Голицыну, как это часто бывает, когда слишком много ждут от человека, лицо Муравьева показалось менее значительным, чем он ожидал. Лет тридцати, но по виду моложе. Черты женственно-тонкие и неправильные: глаза слишком широко расставлены; длинный, заостренный, как будто книзу оттянутый, нос, до смешного маленький, как будто детский, рот; слишком полные, пухлые, тоже словно детские, щеки; густые, пушистые, темно-русые волосы, по военной моде зачесанные с затылка на виски, как после бани взъерошенные. Все лицо здоровое, гладкое, белое, круглое, как яичко – ни одной морщинки, ни одной черты страданья. Только вглядываясь пристальней, заметил Голицын что-то болезненное в противоречии между улыбкою губ и скорбным взором никогда не улыбающихся глаз; а также в верхней губе, немного выдающейся над нижнею, – что-то жалкое, как у маленьких детей, готовых расплакаться.

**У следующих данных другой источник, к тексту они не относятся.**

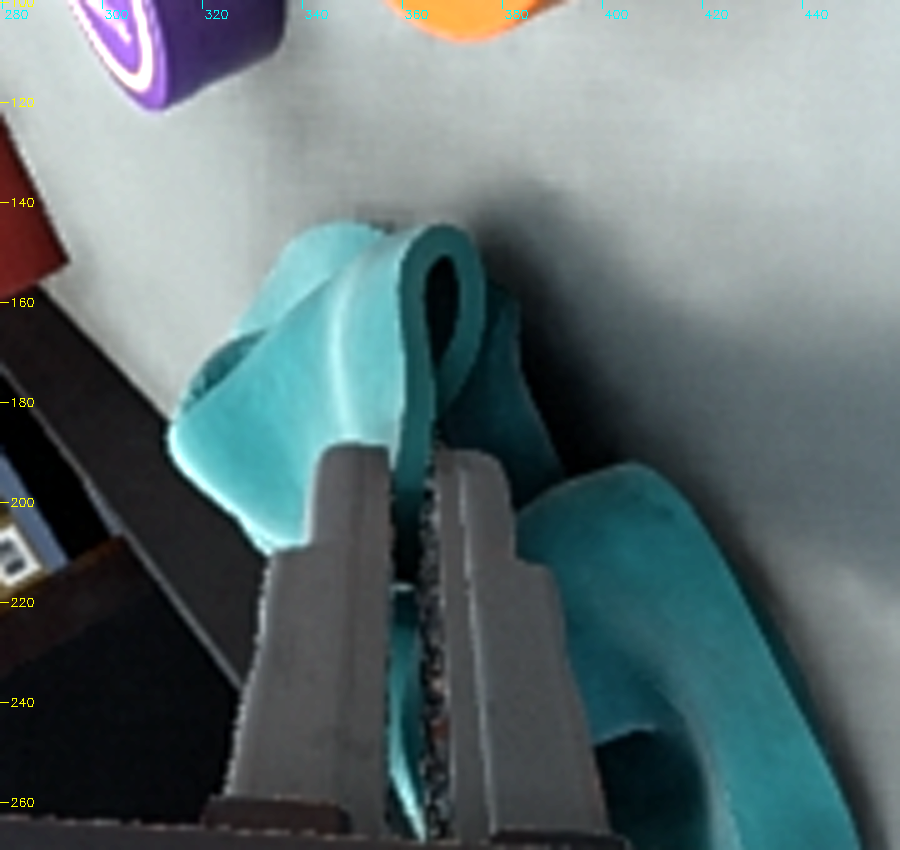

Странное подобие пришло ему в голову: если бы можно было увидеть на снегу, в лютый мороз, ветку с весенними листьями, то в ней было бы то беззащитное и обреченное, что в этом лице.
Впоследствии, думая о нем, он вспоминал стихи Муравьева:
«Я пройду по земле, всегда одинокий, задумчивый, и никто меня не узнает; только в конце моей жизни блеснет над нею свет великий, и тогда люди увидят, что они потеряли».
– Вы, господа, кажется, не понимаете друг друга, – заговорил было Муравьев по-французски, но тотчас же спохватился и продолжал по-русски: Горбачевский объявил в начале беседы, что плохо говорит по-французски и просит изъясняться на русском языке. – Что без народа нельзя, мы тоже знаем. Но вы полагаете, что надо начинать с политики: мы же думаем, что рассуждений политических солдаты сейчас не поймут. А есть иной способ действия.
– Какой же?
– Вера.
– Вера в Бога?
– Да, в Бога.
Горбачевский покачал головою сомнительно.
– Не знаю, как вы, господа, но мы, Славяне, думаем, что вера противна свободе…
– Вот, вот, – подхватил Муравьев радостно, – как вы это хорошо сказали: вера противна свободе. Вот именно так и надо спрашивать прямо и точно: противна ли вера свободе?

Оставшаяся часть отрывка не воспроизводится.